В этом плане все процессы, которые организует российское государство по 282 статье, когда людей обвиняют в том, что они оскорбили социальную группу «полиция», выглядят очень странно. Что такое социальная группа «полиция»? Смысл «полиции» в том, что она не является соцгруппой, но, наоборот, стоит над всеми группам, составляющими общество. Поэтому, собственно, она и обладает монополией на насилие, поэтому у них есть оружие. А когда они его используют для безмотивного убийства, как Евсюков, нам говорят, что полиция не более чем зеркало общества: как и везде, среди них есть хорошие люди и плохие. Эта логика довольно занятная. Потому что ее можно продолжить и в отношении, например, суда: ты считаешь, что судья предвзятый и коррумпированный, но он же просто человек и, как всякий человек, он может заблуждаться или не вполне чисто зарабатывать на стороне. 

На самом деле эти прямые и неформальные отношения между различными институтами и людьми так или иначе очеловечивают государство. Они делают государственные институты игроками на том же поле, где существуют все остальные. Ведь главная либеральная претензия к путинскому режиму в том, что государство вмешивается во все сферы общественной жизни. На самом деле происходит ровно обратное. Государство полностью редуцировало свои функции как государство и стало частью человеческих отношений. 

— Но как же закон о клевете? Да сейчас и власть критиковать нельзя. 

— Но ведь никто по поводу этого закона не беспокоится, кроме ограниченной части людей, которые профессионально беспокоятся по поводу тех или иных законов. 

— Возможно, его еще не опробовали в действии? 

— У нас в стране с 2002 года действует антиэкстремистское законодательство, которое с каждым годом совершенствуется. И которое обладает огромным аппаратом понятий для того, чтобы без проблем прессовать любого. Есть же, в конце концов, соответствующая статья УК, которая позволяет за хулиганство попросить до семи лет тюрьмы, как мы все недавно узнали. Все эти возможности существуют, но никто их не воспринимает всерьез, потому что понимают: государство действует избирательно. За клевету будут сажать того, кто нарушит некий другой, неписаный закон. Вот так этот закон будет действовать.

— Но если есть какая-то реакция свыше, значит, все-таки государство вмешивается в общество? Некие люди наказывают за то, что какая-то редакция написала у себя не «Единая Россия», а «Партия жуликов и воров». И виноват здесь не сам автор, а вся редакция.

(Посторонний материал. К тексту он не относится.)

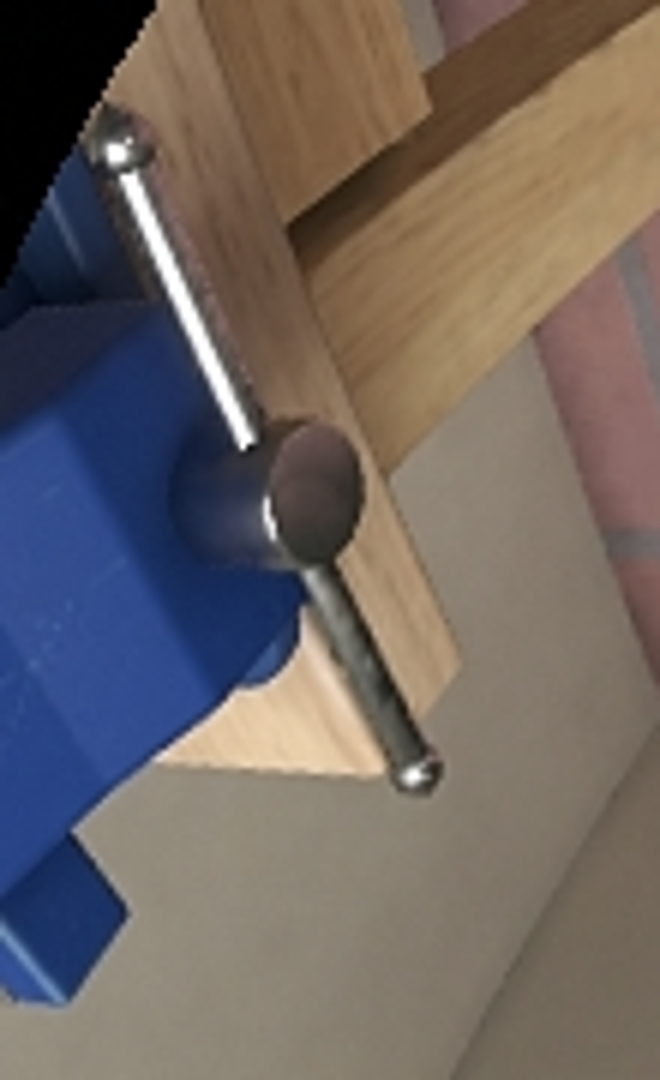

— Я не говорю, что государство не может быть жестоким. Эта жестокость просто проявляется в другом. Логика использования своего положения здесь и сейчас для увеличения своего жизненного комфорта проникает во все группы общества. Если этот крайний индивидуализм становится знаменателем для обычных людей, непонятно, почему он должен обойти государственную бюрократию. Если любой человек в обществе считает, что единственный разумный способ отношения с миром — выжимать доход из всего, что движется или не движется, то непонятно, почему человек, который работает в полиции или суде, должен руководствоваться другой логикой. Ведь он тоже превращается в свободного индивида, который задумывается о том, как можно капитализировать то место, на котором он в данный момент сидит. Поэтому так часто совершаются эти переходы из бизнеса на госслужбу и обратно — потому что на самом деле границ как таковых уже нет. 

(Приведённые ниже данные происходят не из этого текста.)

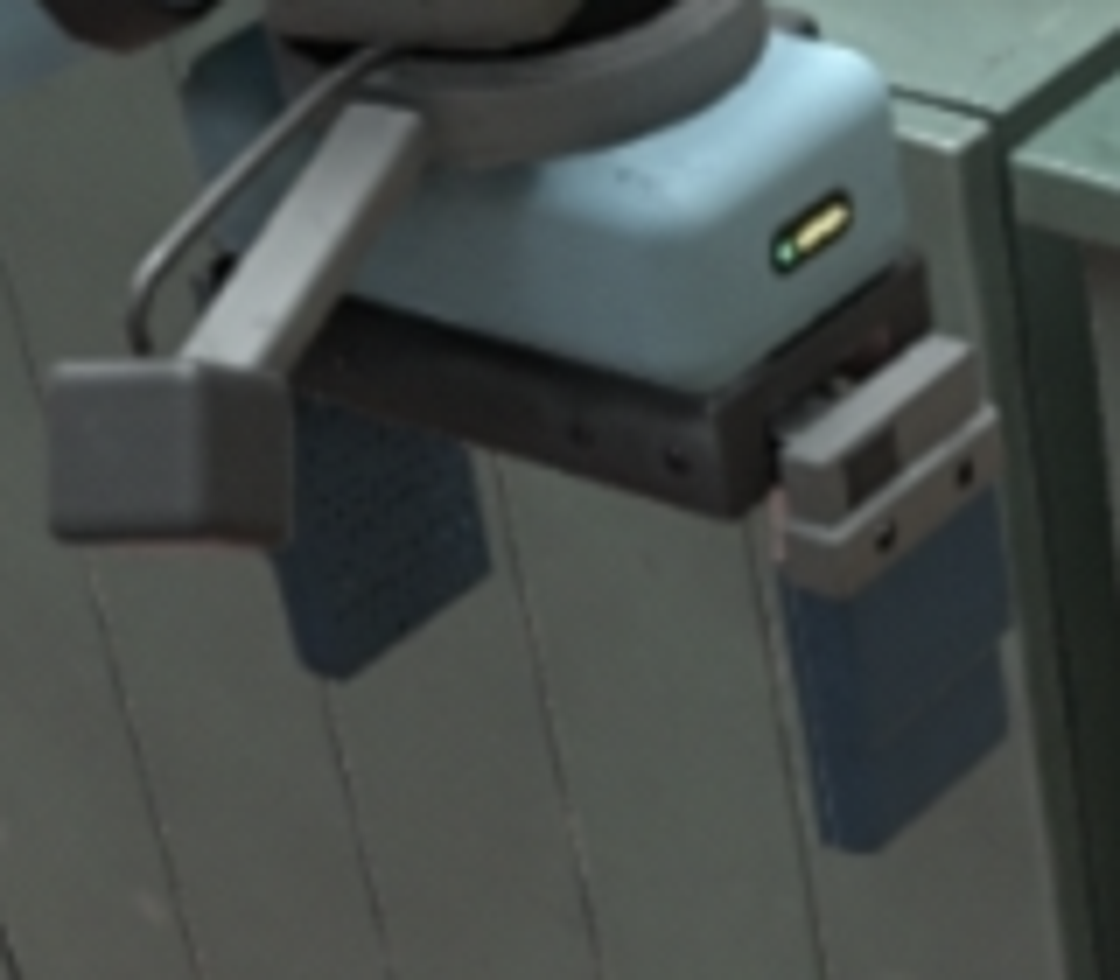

Эта ситуация не нравится либералам: она не является практическим воплощением того типа свободы, на котором они настаивают. И в тот момент, когда у российского либерализма хватит смелости и внутреннего отчаяния, чтобы принять ситуацию такой, какая она есть на самом деле, в этот момент может произойти что-то вроде «шоковой терапии» наоборот. Этот момент станет концом истории русского либерализма и началом новой истории, которую я бы очень хотел увидеть.

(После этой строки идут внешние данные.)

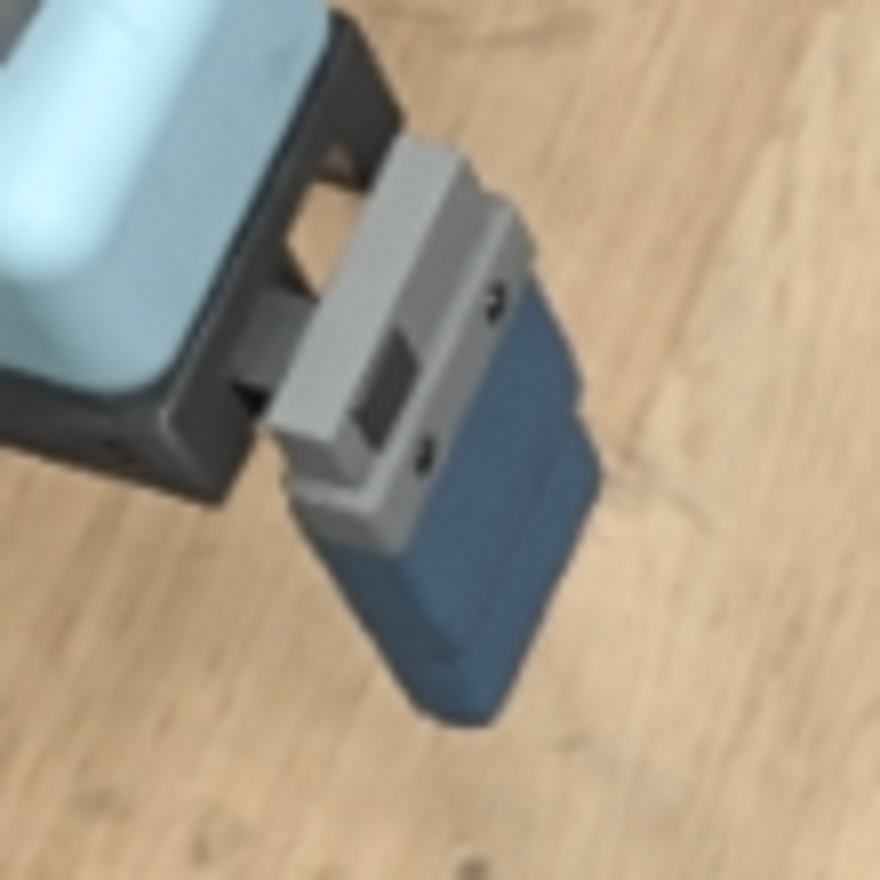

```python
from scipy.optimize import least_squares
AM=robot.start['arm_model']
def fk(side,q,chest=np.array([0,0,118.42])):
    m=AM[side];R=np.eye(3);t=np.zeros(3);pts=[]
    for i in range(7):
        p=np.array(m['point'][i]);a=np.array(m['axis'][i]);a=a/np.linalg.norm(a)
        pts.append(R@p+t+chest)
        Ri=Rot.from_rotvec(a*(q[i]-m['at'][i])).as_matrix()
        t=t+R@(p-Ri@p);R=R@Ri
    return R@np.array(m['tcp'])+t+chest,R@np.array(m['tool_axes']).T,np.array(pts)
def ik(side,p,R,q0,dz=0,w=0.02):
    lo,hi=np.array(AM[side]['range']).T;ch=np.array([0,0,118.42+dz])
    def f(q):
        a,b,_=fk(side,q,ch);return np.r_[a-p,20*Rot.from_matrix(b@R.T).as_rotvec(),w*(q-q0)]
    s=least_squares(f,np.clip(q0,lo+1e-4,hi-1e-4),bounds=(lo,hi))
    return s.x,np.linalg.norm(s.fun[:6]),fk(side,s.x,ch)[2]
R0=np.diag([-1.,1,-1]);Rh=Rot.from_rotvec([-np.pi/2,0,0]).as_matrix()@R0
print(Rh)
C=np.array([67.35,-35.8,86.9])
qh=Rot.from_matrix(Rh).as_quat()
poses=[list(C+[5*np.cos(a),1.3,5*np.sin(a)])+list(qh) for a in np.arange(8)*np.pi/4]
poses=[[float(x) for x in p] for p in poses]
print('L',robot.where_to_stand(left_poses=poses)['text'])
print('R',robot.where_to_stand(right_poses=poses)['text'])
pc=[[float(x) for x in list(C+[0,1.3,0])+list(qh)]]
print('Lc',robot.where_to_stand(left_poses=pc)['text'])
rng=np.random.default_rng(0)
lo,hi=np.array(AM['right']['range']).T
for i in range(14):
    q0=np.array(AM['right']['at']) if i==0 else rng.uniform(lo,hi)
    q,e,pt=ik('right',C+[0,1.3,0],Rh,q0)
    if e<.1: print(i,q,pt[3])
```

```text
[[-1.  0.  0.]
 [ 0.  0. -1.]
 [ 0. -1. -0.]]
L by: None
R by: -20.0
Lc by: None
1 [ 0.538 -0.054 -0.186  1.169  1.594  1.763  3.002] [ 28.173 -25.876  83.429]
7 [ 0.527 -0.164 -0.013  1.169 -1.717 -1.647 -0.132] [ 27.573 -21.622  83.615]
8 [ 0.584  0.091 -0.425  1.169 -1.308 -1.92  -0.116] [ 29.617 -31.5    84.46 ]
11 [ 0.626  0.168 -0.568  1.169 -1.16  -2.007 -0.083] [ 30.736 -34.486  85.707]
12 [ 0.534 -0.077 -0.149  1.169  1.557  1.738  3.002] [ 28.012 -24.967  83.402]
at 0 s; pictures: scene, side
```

— Вы видите, что у либерализма есть конец?

— На самом деле его, конечно, нет. Если речь о старшем поколении — с ним уже ничего произойдет, оно законсервировано. Послушайте «Эхо Москвы». Если говорить о силе массовой информации, понятно, что ни одно СМИ не оказывает такого гипнотизирующего воздействия на свою аудиторию, как «Эхо».  Подобного эффекта нет ни от «Первого», ни от НТВ. 

— А где в Москве искать либералов? Есть мнение, что точкой сбора либералов является кафе «Маяк», а вы что думаете?

— Мне кажется, что большинство приятных мест с приглушенной музыкой, стильным видео и травяным чаем всегда наполнены преимущественно либералами. Они там, где тепло и хорошо, — и их почти нет там, где скудно и холодно. 

Материалы по теме

«Успешный чиновник — тот, кто умеет решать вопросы»

Ученый общался с чиновниками три года и рассказал о том, что это за зверь такой.

А ваш работодатель следит за вами?

Почему о неприкосновенности частной жизни давно пора забыть.

«Автора не так просто убить, он пролезет»

Переводчица «Парфюмера» Элла Венгерова о своем хаксианстве и умении правильно тратить гонорары.

Российский рынок труда: между нормой и аномалией

Русский человек страшно боится безработицы и готов трудиться бесплатно. Но аналитики утверждают, что сложившаяся модель рынка труда одинаково выгодна как работникам, так и работодателям.

О китайской логике

В начале декабря китаист Владимир Малявин прочел в книжном магазине «Фаланстер» лекцию «Душа Азии», основанную на его последней книге «Цветы в тумане».

Нет истории в своем отечестве

Этнолог Виктор Шнирельман рассказывает, какие образы прошлого закрепились в массовом сознании благодаря национализму.

Киндер, кюхе, офис

Чем российская женщина отличается от немецкой и почему государство страдает гендерной шизофренией.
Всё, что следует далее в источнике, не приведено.